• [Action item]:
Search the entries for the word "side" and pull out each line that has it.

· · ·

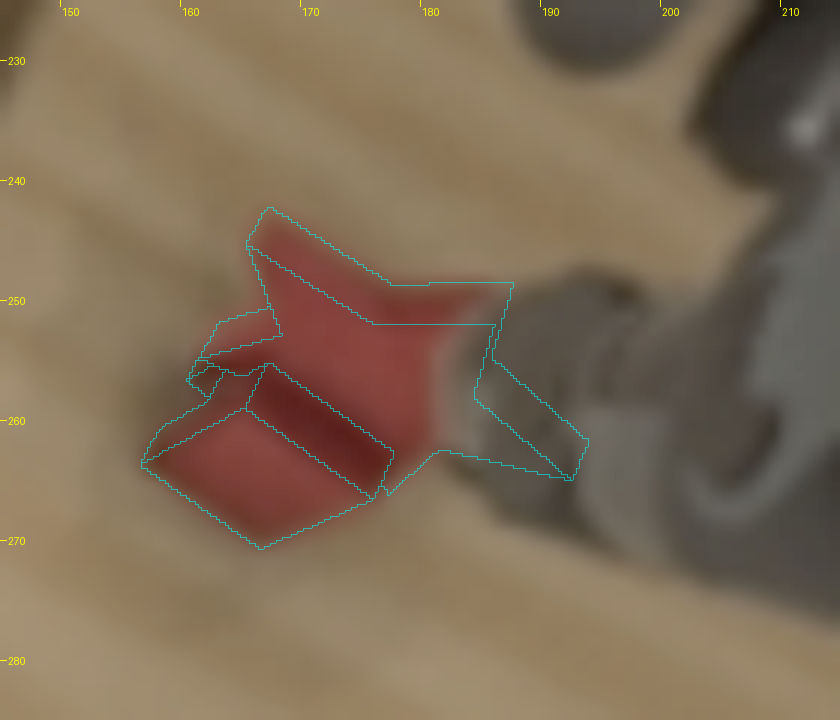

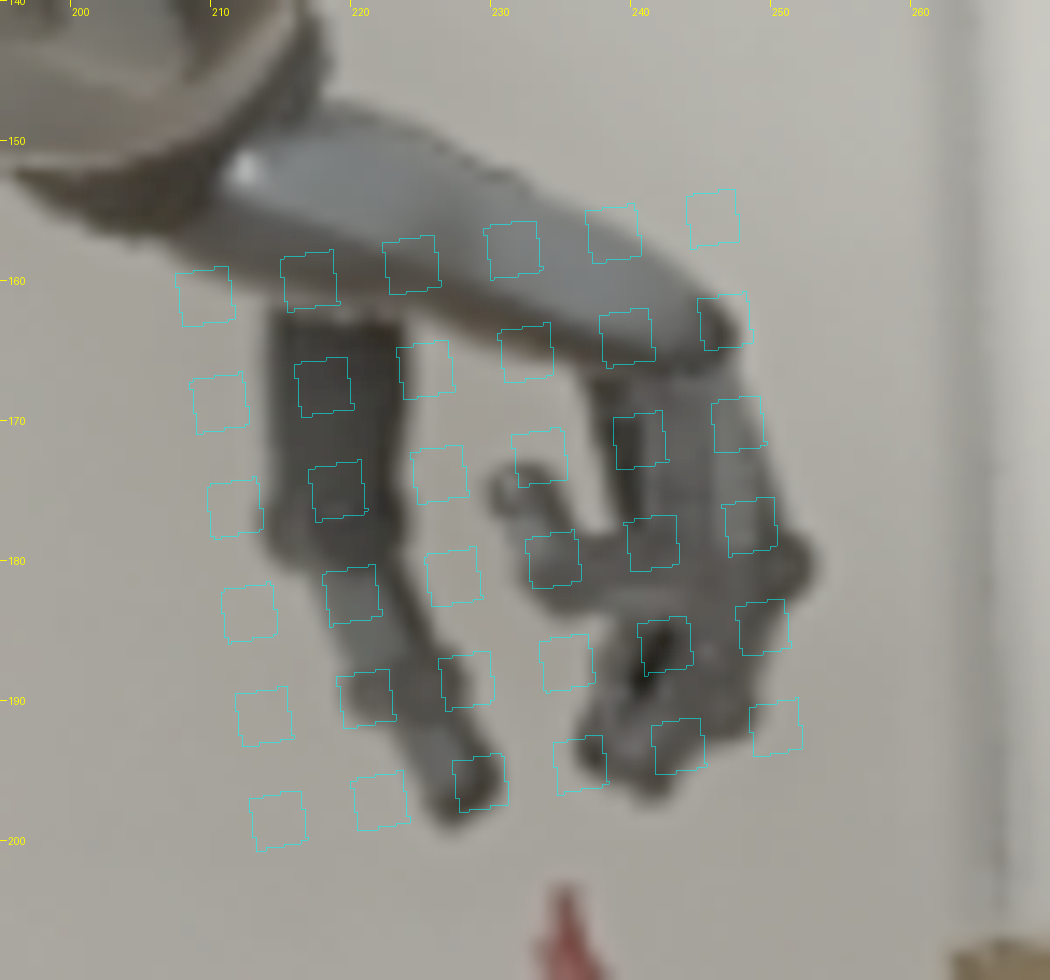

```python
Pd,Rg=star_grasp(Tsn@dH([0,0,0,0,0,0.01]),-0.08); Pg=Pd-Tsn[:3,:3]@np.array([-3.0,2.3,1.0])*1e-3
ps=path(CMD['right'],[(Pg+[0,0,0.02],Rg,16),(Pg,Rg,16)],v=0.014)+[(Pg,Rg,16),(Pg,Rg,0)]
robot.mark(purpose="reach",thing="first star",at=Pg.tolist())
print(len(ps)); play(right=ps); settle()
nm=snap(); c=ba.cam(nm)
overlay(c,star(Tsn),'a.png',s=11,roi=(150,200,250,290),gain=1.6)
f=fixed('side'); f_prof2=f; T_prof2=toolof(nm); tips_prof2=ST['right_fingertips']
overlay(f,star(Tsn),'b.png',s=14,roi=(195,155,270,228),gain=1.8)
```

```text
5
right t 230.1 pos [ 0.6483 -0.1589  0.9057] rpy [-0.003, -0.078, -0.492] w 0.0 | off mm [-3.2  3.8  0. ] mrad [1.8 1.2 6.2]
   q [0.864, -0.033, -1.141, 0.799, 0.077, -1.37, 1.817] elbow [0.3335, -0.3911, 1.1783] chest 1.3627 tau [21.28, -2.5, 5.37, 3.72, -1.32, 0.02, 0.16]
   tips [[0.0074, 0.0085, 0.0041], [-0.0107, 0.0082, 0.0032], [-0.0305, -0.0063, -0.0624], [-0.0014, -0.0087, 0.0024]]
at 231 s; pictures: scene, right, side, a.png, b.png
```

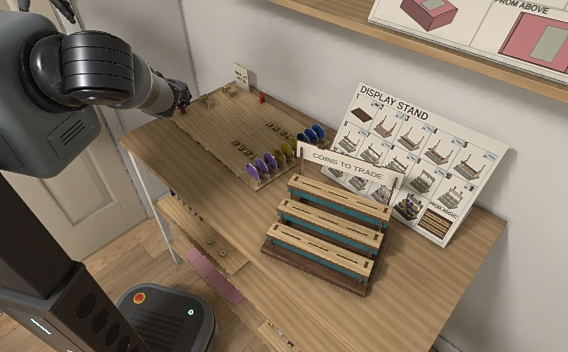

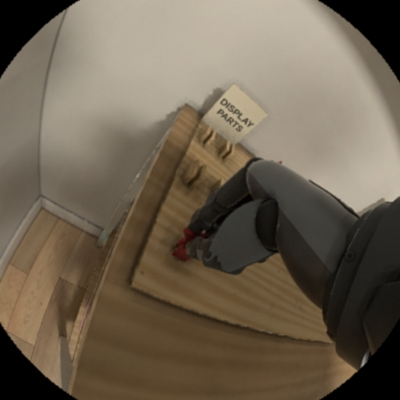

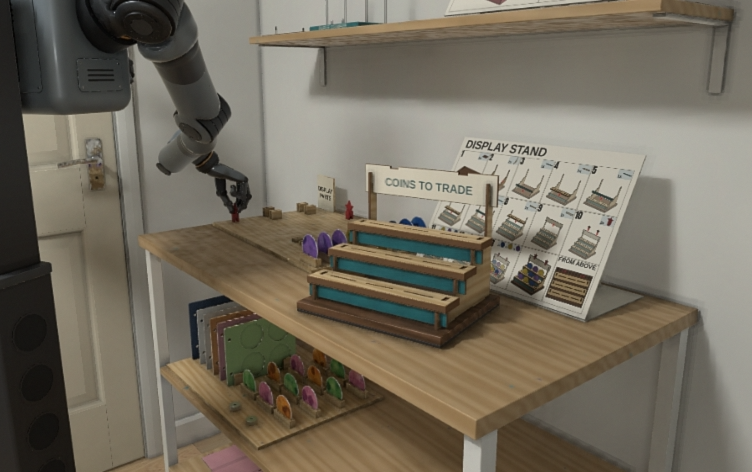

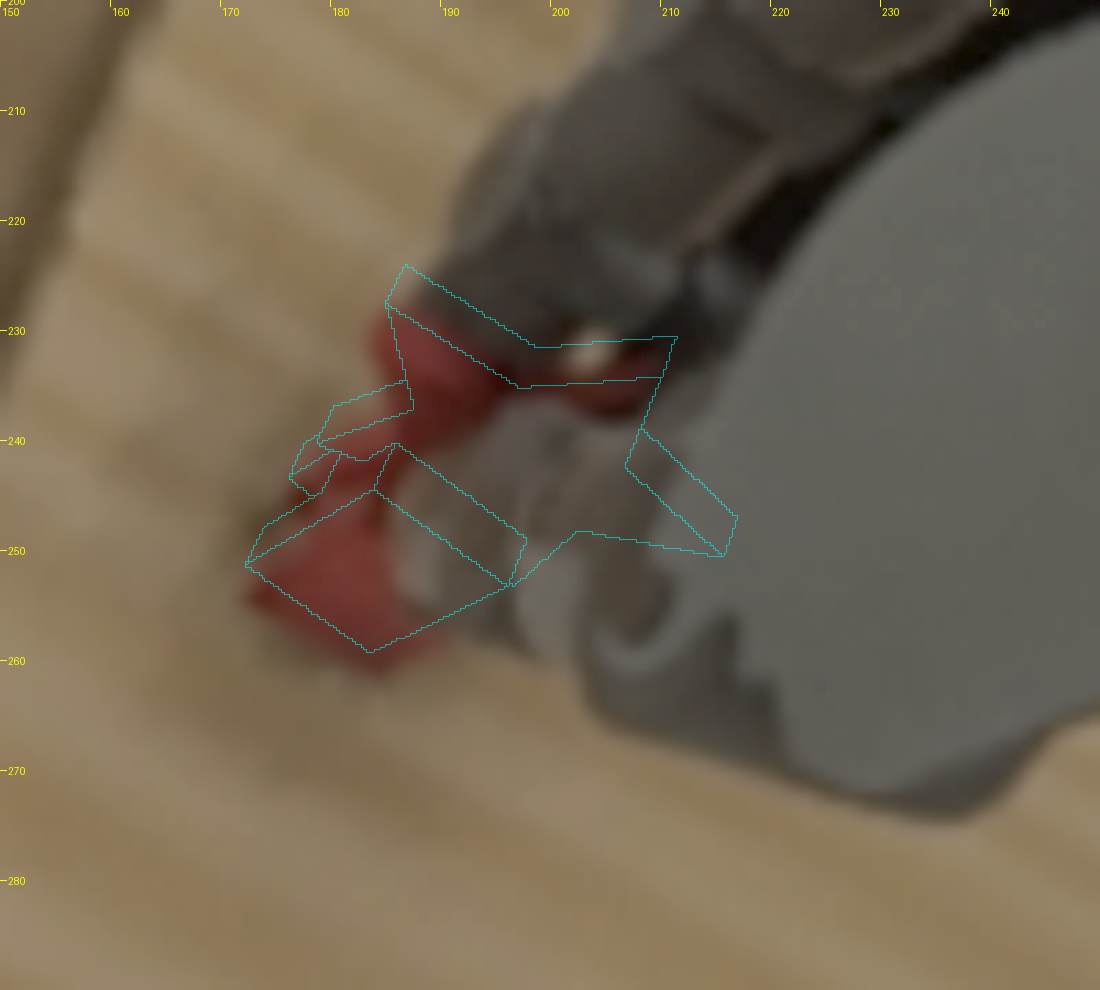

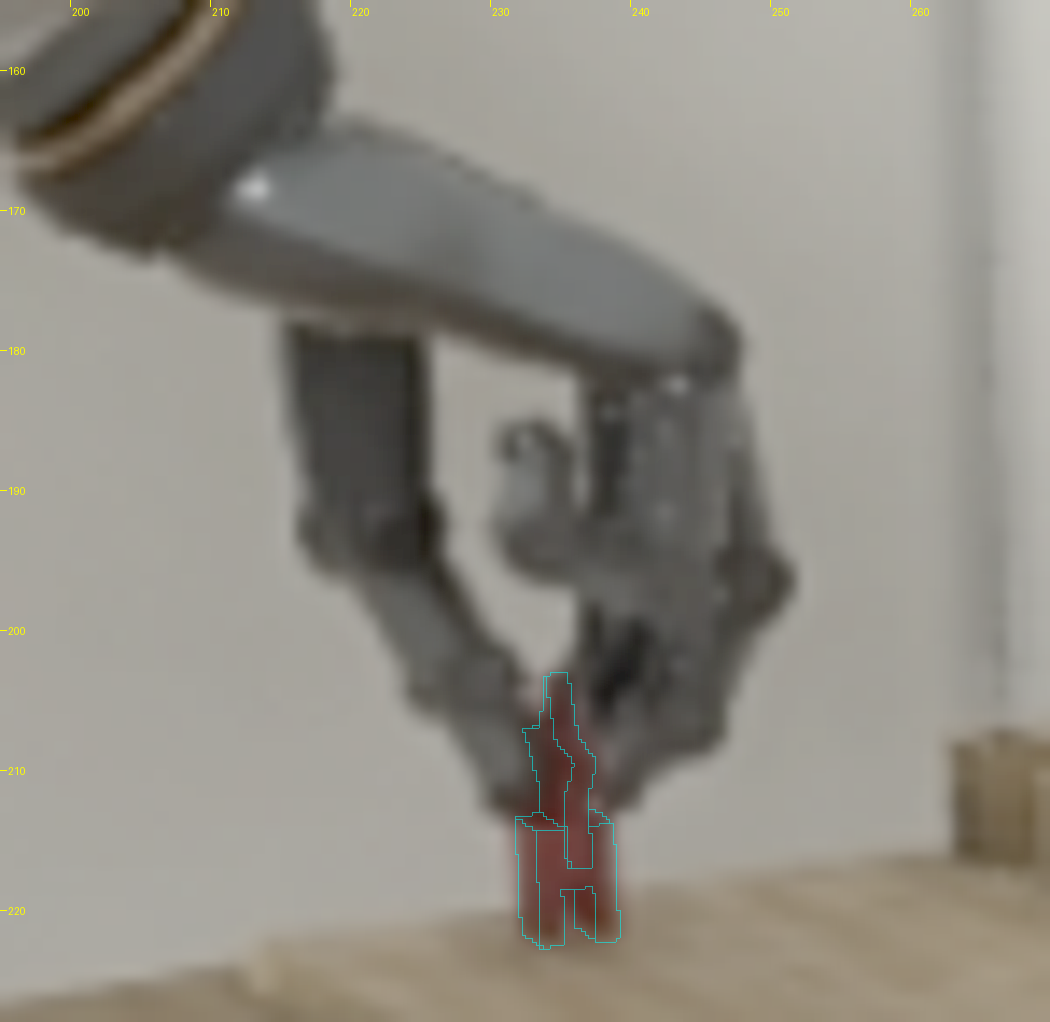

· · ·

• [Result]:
f=fixed('side'); f_prof2=f; T_prof2=toolof(nm); tips_prof2=ST['right_fingertips']
at 231 s; pictures: scene, right, side, a.png, b.png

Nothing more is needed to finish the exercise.